Não, porque não tenho feitio por isso. Acho que a bastonária tem de intervir no espaço público quando está a falar no interesse dos cidadãos, das cidadãs e da instituição. Fora disso, não faz nenhum sentido ser comentadora política, estar a escrever artigos de opinião. Posso aceitar escrever um artigo de opinião, mas de assuntos que têm a ver com a justiça. Porque não existo no espaço público para isto. Enquanto estiver nessas funções não tenho religião, não tenho partido político, não tenho absolutamente nada. Sou uma cidadã e exerço os meus direitos de cidadã, participo no espaço público, mas sempre com a contenção presente de que neste momento represento uma classe inteira.
E continua a fazer voluntariado no IPO?
Continuo a fazer voluntariado no IPO e na Comunidade Vida e Paz, mas estou à espera até que reativem, porque nos últimos três anos isso não foi possível por causa da pandemia.
Não vai ao Eleven [inaugurado pela família Júdice]?

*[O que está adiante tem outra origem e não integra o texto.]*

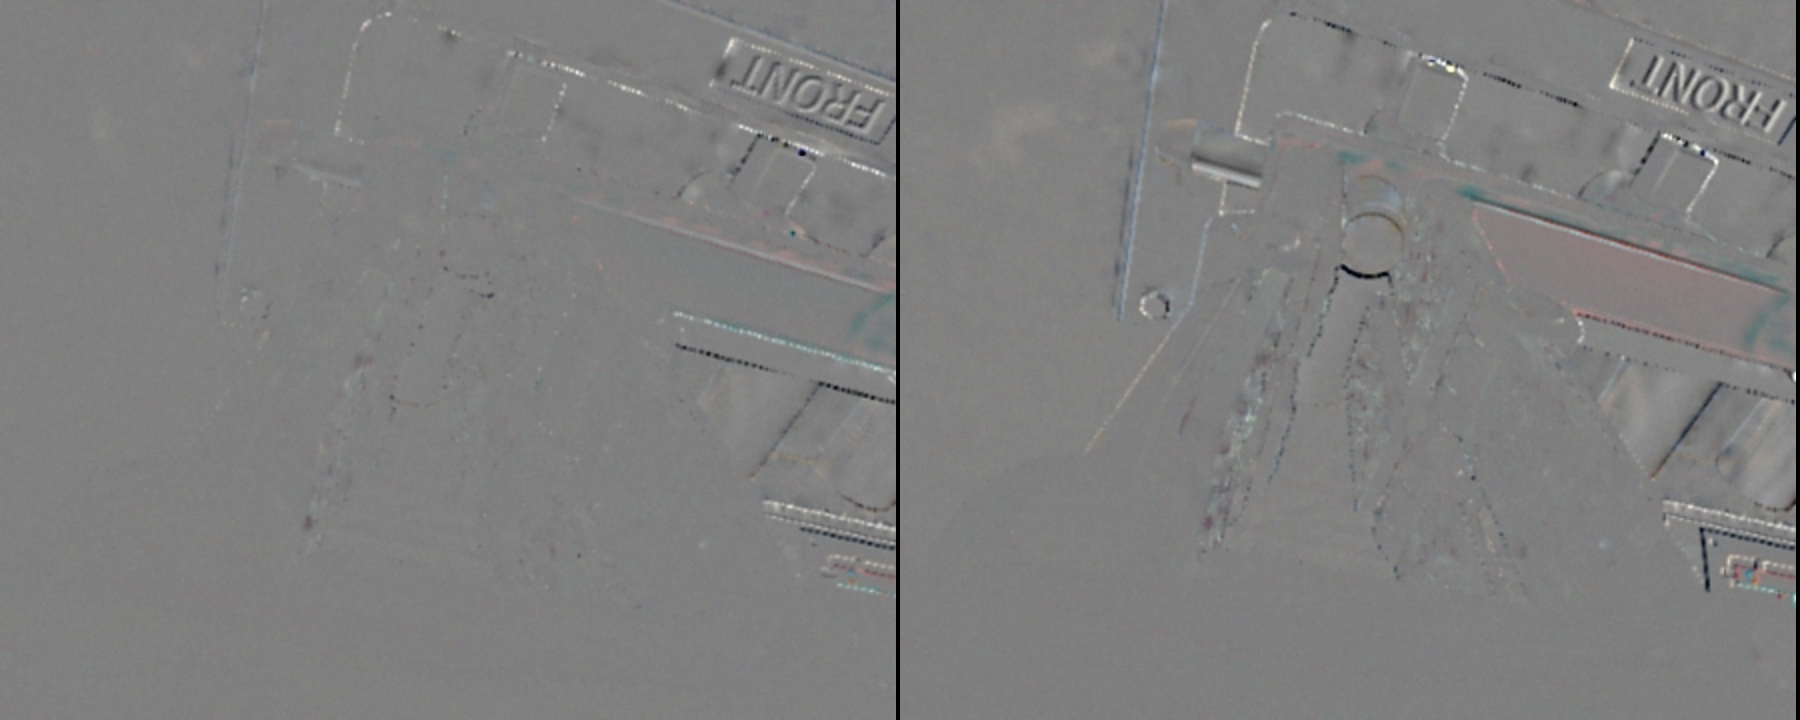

Não. Não vou ao Eleven, mas não é porque não gosto é porque realmente gosto mais de trazer a minha marmita e comer aqui do que a ir a restaurantes. Gosto mais de andar de transportes públicos do que andar a ser conduzida. Ainda esta semana, utilizei o carro da Ordem para ir ao jantar dos 40 anos do Tribunal Constitucional e aí ao serviço da Ordem naturalmente uso o carro e o motorista que está contratado pela instituição. Agora entendo que perco muito mais tempo se me for buscar todos os dias a casa, apanho muito mais trânsito e levo muito mais tempo a chegar aqui do que se me meter no metro e vir de comboio, quando há CP, até aqui, porque tenho o metropolitano à porta e a estação de Santa Apolónia a dez minutos. Mas não uso isto para dizer que alguém tenha de fazer igual a mim. Isto é a pessoa que sou e não vou deixar de ser só porque fui eleita bastonária, porque não é do meu feitio. Gosto de ser eu a fazer a minha comida, distrai-me durante o fim de semana e depois trago-a durante a semana. Tenho ali, por exemplo, umas ervilhas com ovos escalfados para almoçar que são maravilhosas e que fiz durante o meu tempo livre, enquanto estou a pensar nos problemas desta casa. E depois trago aquela lancheira lindíssima do Principezinho, venho por ali afora nos transportes públicos e como aqui dentro do gabinete ao sol e a ver as pessoas lá fora.
Passa a ideia de que os advogados são todos uns pobretanas. Quando o comum dos mortais pensa precisamente o contrário…
Passo a ideia de que são pessoas como as outras, que têm vivências e dificuldades como qualquer ser humano. Essa ideia de que o advogado é muito rico, que anda de Jaguar e que explora os seus clientes é mais uma ideia dos filmes do que propriamente a da realidade.